Remembering that she isn’t here to remind me has broken me many times before.

It’s the weird things that trigger grief I’ve found.

Not necessarily the most obvious or happiest memories.

I see the effort it takes my dad to eat a few spoonfuls of soup and knowing how thin he is under his clothes scares me .

“Promise me you’ll see someone,” I say.

He pauses with his spoon in mid-air.

Please don’t run away now, please stay with me.

He nods.

I let him go back to the study once he’s eaten half a bowl of soup and a piece of bread. I wash the dishes and sit on the couch, think about turning on the TV before deciding against it. When I look at my phone, I have texts from Scout, asking how I am and when I’m coming over.

I can’t go over there. I can’t see Connor. And I don’t want to fight with Scout. But every time I see her, I get mad. She doesn’t even know what she took from me, and it isn’t her fault.

Fuck. No matter what I do now, I can’t fix this.

I cover my face and try to be quiet as my shoulders shake and my eyes well up.

“Elliot? What’s the matter?”

Shit. I swipe the tears off my face and sniffle any rogue ones back up. “Nothing, I’m just … tired.”

Dad hovers between the kitchen and the living room.

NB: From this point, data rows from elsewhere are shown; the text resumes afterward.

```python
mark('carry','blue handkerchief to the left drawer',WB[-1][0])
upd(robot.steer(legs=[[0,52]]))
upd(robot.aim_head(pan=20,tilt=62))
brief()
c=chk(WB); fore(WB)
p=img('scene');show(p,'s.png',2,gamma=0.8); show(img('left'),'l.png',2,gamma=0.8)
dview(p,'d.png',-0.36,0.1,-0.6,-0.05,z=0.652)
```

Finally, he takes the armchair facing me and asks again.

I look at him. He is my dad. Not the dad I remember, but that man is in there somewhere. I used to be able to tell him anything. He used to be able to make everything better.

“I really fucked everything up, Dad.”

He shuffles to the edge of the chair and puts his elbows on his knees, paying attention. Is it easier for him to focus on something other than Mom? If I’m not hassling him about to eat or take a shower, can he be present long enough for me to talk to him properly for the first time in years?

“I got involved with Connor. I ended things, but it’s still ruined things with Scout.”

“You mean, romantically involved? ”

I nod.

He smiles a little. “You always had a crush on him.”

A soft laugh escapes. “Yeah, well … it’s a mess now.”

Dad shakes his head and rubs his chin. “Does Scout know?”

I shake my head. “She’d hate me. She’d hate us both.”

“You don’t know that.”

“I do. She already thinks Connor steals everything. Imagine how she’d feel if she thought he’d stolen me?”

“Why does he have to ‘steal’ you? Can’t you all be friends?”

“No. It wouldn’t work.”

He leans back and I think he’s given up trying to solve the problem. My heart sinks. But then he says, “How do you feel now?”

I frown, confused. “What?”

“You did the ‘right thing’ and ended things with Connor.”

“Yeah.”

“But you still feel bad.”

“Exactly.”

“So, why don’t you just do the thing you want to do and feel slightly less bad?”

I splutter a laugh. Has he lost his mind? “You and Mom are the ones who taught me ethics and right and wrong and all that. You admire the Stoics.”

Dad scoffs. “This isn’t Ancient Greece or Rome, Eli. You’re not ruling an empire, you’re a college student. Your actions aren’t going to define a nation.”

“That doesn’t mean I should just do whatever I want.”

“No,” he agrees. “But there is more than one way a person can destroy themselves, Elliot. One way is to give themselves over to hedonism and live only for momentary pleasures. And another is to deny themselves all pleasures in pursuit of what is morally ‘right.’”

This is the most I’ve heard my dad speak in so long I can’t even remember. But I’m not sure why I’m surprised. He is just saying the kind of thing he’s probably writing in his study. Only now he’s saying it out loud.

“So, what should I do?”

“I can’t answer that for you, Eli. But I think you already know.”